Apa sebetulnya yang sering kita permasalahkan?
Tidak jauh dari ego. Ego traps. Merasa diri sendiri lebih baik dari orang lain. Mudah tersinggung ketika seseorang melakukan hal yang dia tidak sengaja, menolak mendengar alasan, menolak bersimpati. Apalagi berempati.
Ketika hidup sudah terlalu dipenuhi ambisi, itulah yang akan terjadi. Saya pikir menangani persoalan di muka bumi ini bukan dengan rapat berjam-jam di meja panjang dengan layar monitor lebar. Tapi dengan berkontemplasi, mengevaluasi diri sendiri, dan memikirkan kondisi orang lain.
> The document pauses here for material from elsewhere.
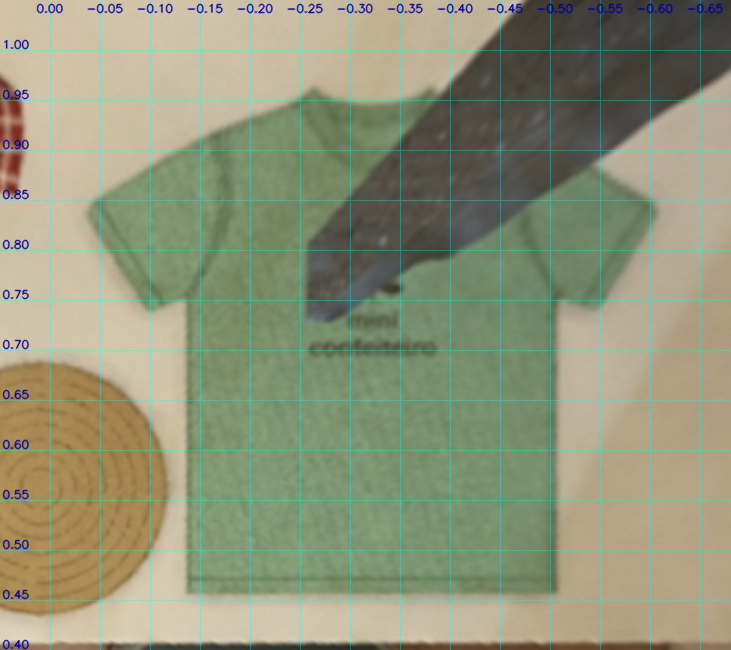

Seberapa sering kita menyebut nama orang lain dalam percakapan kita dengan Tuhan?
Ditengah kegagalan demi kegagalan yang saya temui selama dalam proses mencari pasangan ini, saya belajar bahwa pembuktian cinta paling utama adalah ketika kita menyebut nama seseorang, mendoakan akan segala kebaikan dalam hidupnya tanpa ia ketahui. Cinta itu bisa untuk siapa saja. Ibu, Ayah, saudara, teman seperjuangan, sahabat, siapapun. Beruntunglah kalian yang namanya di sebut dalam doa seseorang, dan yakinlah bagi para pemberi doa, langit bekerja bagai cermin. It reflects what you send.
***
Ketika kita hanya berpura-pura mahir dalam bidang yang kita kerjakan, berpura-pura tenang dalam kesibukan yang menenggelamkan, selalu arahkan pikiran untuk menikmati every little moment. Because the time won't pass twice.
Tidak perlulah merasa diri paling hebat, paling mampu, dan paling sibuk. Karena toh kita cuma berpura-pura.
Uang yang kita hasilkan, adalah cerminan dari seberapa cerdas kita memainkan peran. Apa yang untuk dibanggakan? Sudahlah. Pulang lah ke rumah. Temui mereka yang mencintai dan kita cintai. Pelu dan rangkul mereka. Ukir senyum di wajah tulus mereka. Karena bahagia dan damai di bumi, berangkatnya dari sana.